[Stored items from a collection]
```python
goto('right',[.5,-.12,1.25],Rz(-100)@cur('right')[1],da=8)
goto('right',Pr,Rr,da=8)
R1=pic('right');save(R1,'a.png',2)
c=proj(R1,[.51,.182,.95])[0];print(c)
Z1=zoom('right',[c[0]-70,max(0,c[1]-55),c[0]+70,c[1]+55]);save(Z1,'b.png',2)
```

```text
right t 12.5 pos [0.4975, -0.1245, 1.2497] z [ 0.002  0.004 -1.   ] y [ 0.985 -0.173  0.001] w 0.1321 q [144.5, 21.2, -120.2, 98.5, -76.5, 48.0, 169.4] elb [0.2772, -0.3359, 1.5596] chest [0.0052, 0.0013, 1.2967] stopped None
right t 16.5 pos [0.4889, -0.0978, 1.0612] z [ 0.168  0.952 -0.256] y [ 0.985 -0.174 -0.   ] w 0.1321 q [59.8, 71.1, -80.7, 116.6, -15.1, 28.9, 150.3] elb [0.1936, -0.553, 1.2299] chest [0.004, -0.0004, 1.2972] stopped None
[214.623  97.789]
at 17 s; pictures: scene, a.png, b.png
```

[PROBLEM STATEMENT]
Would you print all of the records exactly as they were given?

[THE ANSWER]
```python
goto('right',[.5,-.12,1.25],Rz(-100)@cur('right')[1],da=8)
goto('right',Pr,Rr,da=8)
R1=pic('right');save(R1,'a.png',2)
c=proj(R1,[.51,.182,.95])[0];print(c)
Z1=zoom('right',[c[0]-70,max(0,c[1]-55),c[0]+70,c[1]+55]);save(Z1,'b.png',2)
```

```text
right t 12.5 pos [0.4975, -0.1245, 1.2497] z [ 0.002  0.004 -1.   ] y [ 0.985 -0.173  0.001] w 0.1321 q [144.5, 21.2, -120.2, 98.5, -76.5, 48.0, 169.4] elb [0.2772, -0.3359, 1.5596] chest [0.0052, 0.0013, 1.2967] stopped None
right t 16.5 pos [0.4889, -0.0978, 1.0612] z [ 0.168  0.952 -0.256] y [ 0.985 -0.174 -0.   ] w 0.1321 q [59.8, 71.1, -80.7, 116.6, -15.1, 28.9, 150.3] elb [0.1936, -0.553, 1.2299] chest [0.004, -0.0004, 1.2972] stopped None
[214.623  97.789]
at 17 s; pictures: scene, a.png, b.png
```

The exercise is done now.